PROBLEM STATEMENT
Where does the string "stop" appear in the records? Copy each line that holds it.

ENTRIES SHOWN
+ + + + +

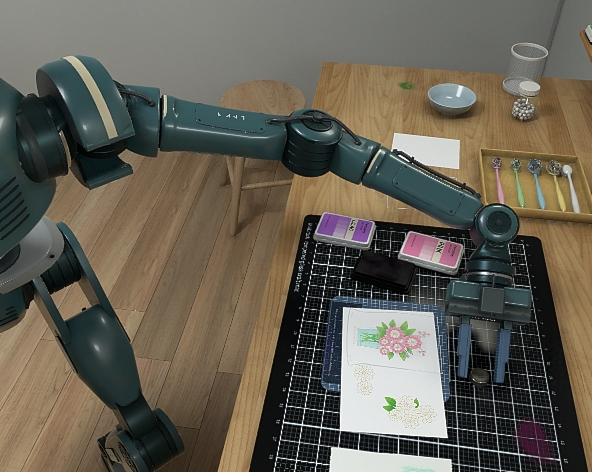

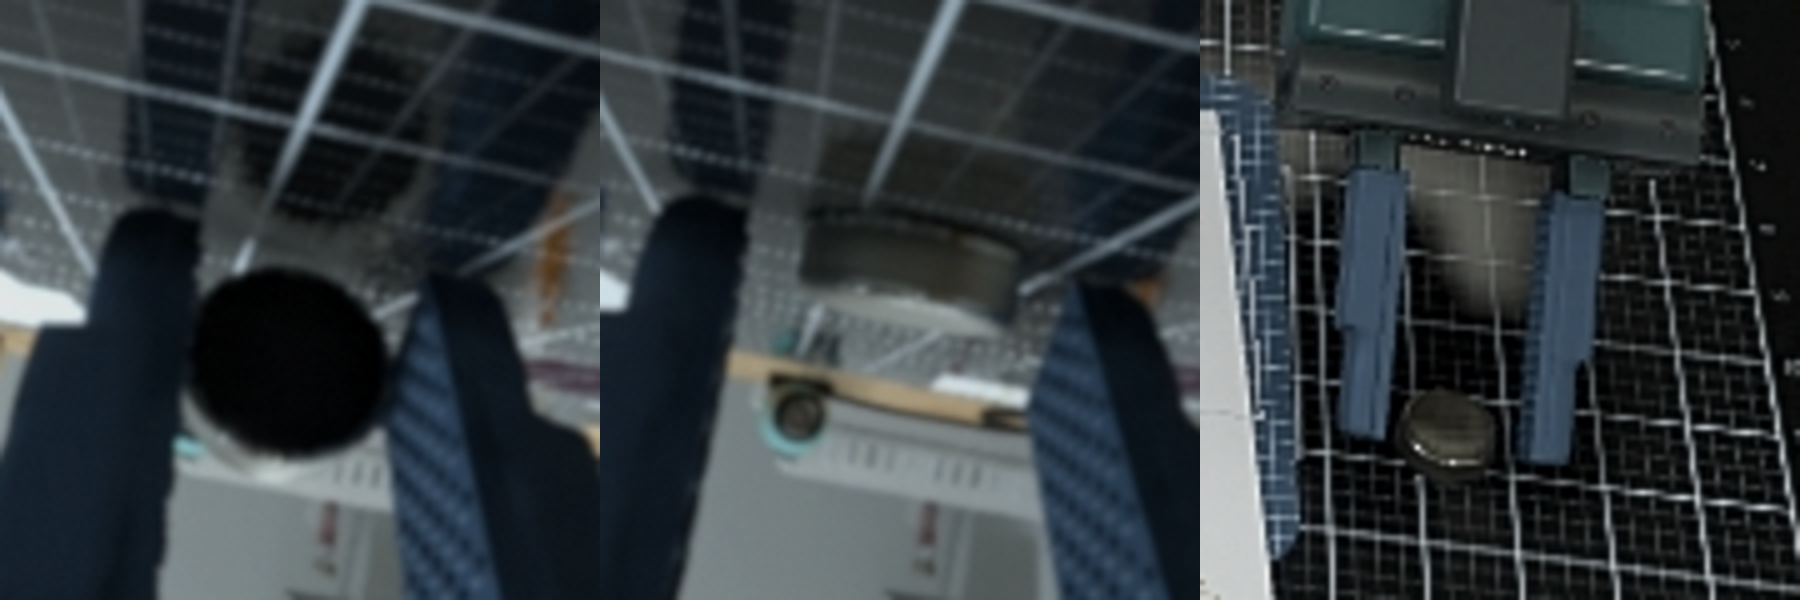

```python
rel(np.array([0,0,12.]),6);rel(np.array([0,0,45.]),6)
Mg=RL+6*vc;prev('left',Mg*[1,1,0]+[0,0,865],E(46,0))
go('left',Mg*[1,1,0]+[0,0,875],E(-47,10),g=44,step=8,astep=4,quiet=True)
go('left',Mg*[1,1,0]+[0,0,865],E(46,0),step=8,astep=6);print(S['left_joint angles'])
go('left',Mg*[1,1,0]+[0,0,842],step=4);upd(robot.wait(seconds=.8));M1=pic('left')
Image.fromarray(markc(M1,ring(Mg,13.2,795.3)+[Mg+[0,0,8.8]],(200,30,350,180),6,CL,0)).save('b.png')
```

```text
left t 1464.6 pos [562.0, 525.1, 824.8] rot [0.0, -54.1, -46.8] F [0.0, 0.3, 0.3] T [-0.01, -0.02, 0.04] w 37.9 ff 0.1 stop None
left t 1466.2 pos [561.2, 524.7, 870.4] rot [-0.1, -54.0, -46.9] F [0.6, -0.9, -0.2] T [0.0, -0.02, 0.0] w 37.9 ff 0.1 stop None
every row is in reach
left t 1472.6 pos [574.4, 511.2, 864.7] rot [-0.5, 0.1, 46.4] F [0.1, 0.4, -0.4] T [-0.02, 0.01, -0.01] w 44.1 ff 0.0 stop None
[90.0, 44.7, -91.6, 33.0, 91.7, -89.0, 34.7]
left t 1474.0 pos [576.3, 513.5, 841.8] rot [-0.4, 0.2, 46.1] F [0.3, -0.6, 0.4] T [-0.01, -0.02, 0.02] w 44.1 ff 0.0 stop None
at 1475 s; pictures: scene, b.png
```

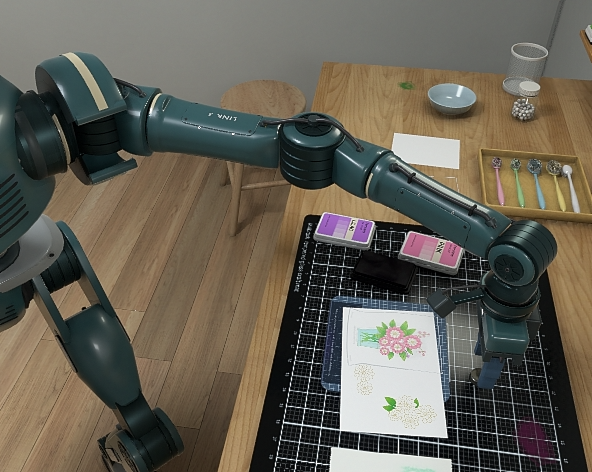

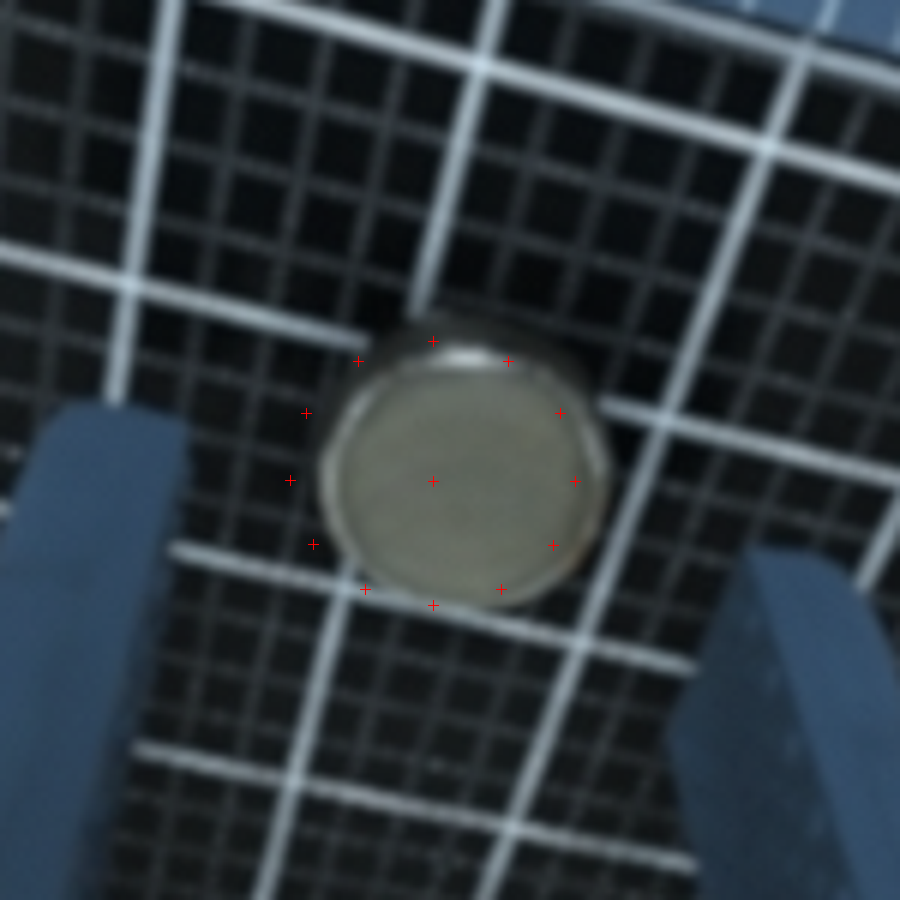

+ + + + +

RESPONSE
left t 1464.6 pos [562.0, 525.1, 824.8] rot [0.0, -54.1, -46.8] F [0.0, 0.3, 0.3] T [-0.01, -0.02, 0.04] w 37.9 ff 0.1 stop None
left t 1466.2 pos [561.2, 524.7, 870.4] rot [-0.1, -54.0, -46.9] F [0.6, -0.9, -0.2] T [0.0, -0.02, 0.0] w 37.9 ff 0.1 stop None
left t 1472.6 pos [574.4, 511.2, 864.7] rot [-0.5, 0.1, 46.4] F [0.1, 0.4, -0.4] T [-0.02, 0.01, -0.01] w 44.1 ff 0.0 stop None
left t 1474.0 pos [576.3, 513.5, 841.8] rot [-0.4, 0.2, 46.1] F [0.3, -0.6, 0.4] T [-0.01, -0.02, 0.02] w 44.1 ff 0.0 stop None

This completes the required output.